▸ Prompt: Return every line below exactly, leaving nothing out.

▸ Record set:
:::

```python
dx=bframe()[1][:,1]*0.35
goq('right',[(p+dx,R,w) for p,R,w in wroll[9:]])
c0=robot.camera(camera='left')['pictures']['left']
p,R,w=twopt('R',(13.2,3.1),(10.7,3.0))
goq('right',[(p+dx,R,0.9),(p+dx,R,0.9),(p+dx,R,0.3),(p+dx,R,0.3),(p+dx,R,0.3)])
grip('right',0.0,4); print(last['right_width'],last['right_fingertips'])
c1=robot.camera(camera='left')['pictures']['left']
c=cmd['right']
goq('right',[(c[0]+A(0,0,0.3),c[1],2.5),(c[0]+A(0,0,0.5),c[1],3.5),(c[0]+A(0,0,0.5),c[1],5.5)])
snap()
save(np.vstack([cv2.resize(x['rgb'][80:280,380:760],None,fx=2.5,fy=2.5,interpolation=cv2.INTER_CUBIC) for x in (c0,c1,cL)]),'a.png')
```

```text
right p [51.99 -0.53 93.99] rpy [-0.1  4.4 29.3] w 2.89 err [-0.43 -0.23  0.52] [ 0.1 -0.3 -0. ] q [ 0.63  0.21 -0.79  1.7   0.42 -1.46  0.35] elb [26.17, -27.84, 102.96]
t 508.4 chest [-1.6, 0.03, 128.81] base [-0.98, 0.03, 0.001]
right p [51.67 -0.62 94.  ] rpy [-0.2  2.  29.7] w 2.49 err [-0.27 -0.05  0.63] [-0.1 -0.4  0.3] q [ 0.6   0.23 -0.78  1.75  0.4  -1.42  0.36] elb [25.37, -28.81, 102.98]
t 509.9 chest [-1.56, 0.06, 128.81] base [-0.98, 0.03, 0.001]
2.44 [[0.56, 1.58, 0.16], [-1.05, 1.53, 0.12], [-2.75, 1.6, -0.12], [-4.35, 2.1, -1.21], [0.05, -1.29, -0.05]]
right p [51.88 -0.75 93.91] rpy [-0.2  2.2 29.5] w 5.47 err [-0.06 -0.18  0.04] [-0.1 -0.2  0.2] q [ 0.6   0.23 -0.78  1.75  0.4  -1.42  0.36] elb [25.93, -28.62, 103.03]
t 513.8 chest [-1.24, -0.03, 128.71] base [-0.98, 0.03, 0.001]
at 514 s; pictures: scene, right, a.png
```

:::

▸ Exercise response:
```python
dx=bframe()[1][:,1]*0.35
goq('right',[(p+dx,R,w) for p,R,w in wroll[9:]])
c0=robot.camera(camera='left')['pictures']['left']
p,R,w=twopt('R',(13.2,3.1),(10.7,3.0))
goq('right',[(p+dx,R,0.9),(p+dx,R,0.9),(p+dx,R,0.3),(p+dx,R,0.3),(p+dx,R,0.3)])
grip('right',0.0,4); print(last['right_width'],last['right_fingertips'])
c1=robot.camera(camera='left')['pictures']['left']
c=cmd['right']
goq('right',[(c[0]+A(0,0,0.3),c[1],2.5),(c[0]+A(0,0,0.5),c[1],3.5),(c[0]+A(0,0,0.5),c[1],5.5)])
snap()
save(np.vstack([cv2.resize(x['rgb'][80:280,380:760],None,fx=2.5,fy=2.5,interpolation=cv2.INTER_CUBIC) for x in (c0,c1,cL)]),'a.png')
```

```text
right p [51.99 -0.53 93.99] rpy [-0.1  4.4 29.3] w 2.89 err [-0.43 -0.23  0.52] [ 0.1 -0.3 -0. ] q [ 0.63  0.21 -0.79  1.7   0.42 -1.46  0.35] elb [26.17, -27.84, 102.96]
t 508.4 chest [-1.6, 0.03, 128.81] base [-0.98, 0.03, 0.001]
right p [51.67 -0.62 94.  ] rpy [-0.2  2.  29.7] w 2.49 err [-0.27 -0.05  0.63] [-0.1 -0.4  0.3] q [ 0.6   0.23 -0.78  1.75  0.4  -1.42  0.36] elb [25.37, -28.81, 102.98]
t 509.9 chest [-1.56, 0.06, 128.81] base [-0.98, 0.03, 0.001]
2.44 [[0.56, 1.58, 0.16], [-1.05, 1.53, 0.12], [-2.75, 1.6, -0.12], [-4.35, 2.1, -1.21], [0.05, -1.29, -0.05]]
right p [51.88 -0.75 93.91] rpy [-0.2  2.2 29.5] w 5.47 err [-0.06 -0.18  0.04] [-0.1 -0.2  0.2] q [ 0.6   0.23 -0.78  1.75  0.4  -1.42  0.36] elb [25.93, -28.62, 103.03]
t 513.8 chest [-1.24, -0.03, 128.71] base [-0.98, 0.03, 0.001]
at 514 s; pictures: scene, right, a.png
```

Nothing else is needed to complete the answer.